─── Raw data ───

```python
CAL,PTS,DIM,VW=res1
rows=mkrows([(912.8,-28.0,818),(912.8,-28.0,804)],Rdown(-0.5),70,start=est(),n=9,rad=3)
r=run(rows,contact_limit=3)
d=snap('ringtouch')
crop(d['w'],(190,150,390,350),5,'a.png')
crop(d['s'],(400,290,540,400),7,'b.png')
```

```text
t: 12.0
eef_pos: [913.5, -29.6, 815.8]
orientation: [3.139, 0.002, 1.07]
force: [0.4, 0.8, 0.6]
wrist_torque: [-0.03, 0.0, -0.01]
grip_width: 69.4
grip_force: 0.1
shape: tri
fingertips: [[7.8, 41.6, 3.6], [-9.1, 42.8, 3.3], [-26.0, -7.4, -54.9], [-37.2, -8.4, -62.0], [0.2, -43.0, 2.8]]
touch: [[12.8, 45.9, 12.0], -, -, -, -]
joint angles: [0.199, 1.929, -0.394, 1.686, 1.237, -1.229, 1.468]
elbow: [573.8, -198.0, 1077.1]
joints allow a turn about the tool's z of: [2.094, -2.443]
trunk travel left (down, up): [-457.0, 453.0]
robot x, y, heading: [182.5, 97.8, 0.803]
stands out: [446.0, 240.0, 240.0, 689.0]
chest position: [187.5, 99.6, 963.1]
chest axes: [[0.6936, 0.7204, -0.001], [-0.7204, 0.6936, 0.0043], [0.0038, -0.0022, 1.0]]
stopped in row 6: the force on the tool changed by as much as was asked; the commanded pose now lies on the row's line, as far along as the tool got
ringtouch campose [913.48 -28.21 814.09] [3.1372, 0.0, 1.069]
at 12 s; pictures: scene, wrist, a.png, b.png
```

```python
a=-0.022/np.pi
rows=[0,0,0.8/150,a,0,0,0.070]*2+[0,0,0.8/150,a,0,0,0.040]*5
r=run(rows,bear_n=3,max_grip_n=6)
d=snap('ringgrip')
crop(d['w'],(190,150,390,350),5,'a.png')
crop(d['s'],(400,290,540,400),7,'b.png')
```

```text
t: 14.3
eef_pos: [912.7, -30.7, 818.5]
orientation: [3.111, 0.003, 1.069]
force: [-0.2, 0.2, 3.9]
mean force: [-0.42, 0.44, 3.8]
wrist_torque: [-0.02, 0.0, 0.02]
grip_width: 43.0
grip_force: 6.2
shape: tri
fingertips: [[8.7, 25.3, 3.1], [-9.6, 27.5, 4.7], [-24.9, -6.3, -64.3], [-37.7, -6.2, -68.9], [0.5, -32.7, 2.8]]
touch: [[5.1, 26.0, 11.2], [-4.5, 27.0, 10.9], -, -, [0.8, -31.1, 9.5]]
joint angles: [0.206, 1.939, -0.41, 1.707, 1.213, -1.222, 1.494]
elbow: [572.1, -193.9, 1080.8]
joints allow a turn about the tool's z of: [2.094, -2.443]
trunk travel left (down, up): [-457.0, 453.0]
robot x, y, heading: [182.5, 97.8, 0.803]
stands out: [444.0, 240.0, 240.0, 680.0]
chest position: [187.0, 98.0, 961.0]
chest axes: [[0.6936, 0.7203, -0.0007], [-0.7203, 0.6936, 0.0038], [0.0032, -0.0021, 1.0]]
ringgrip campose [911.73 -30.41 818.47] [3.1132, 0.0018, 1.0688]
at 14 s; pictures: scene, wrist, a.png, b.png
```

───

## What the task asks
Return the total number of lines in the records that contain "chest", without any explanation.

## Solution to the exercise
4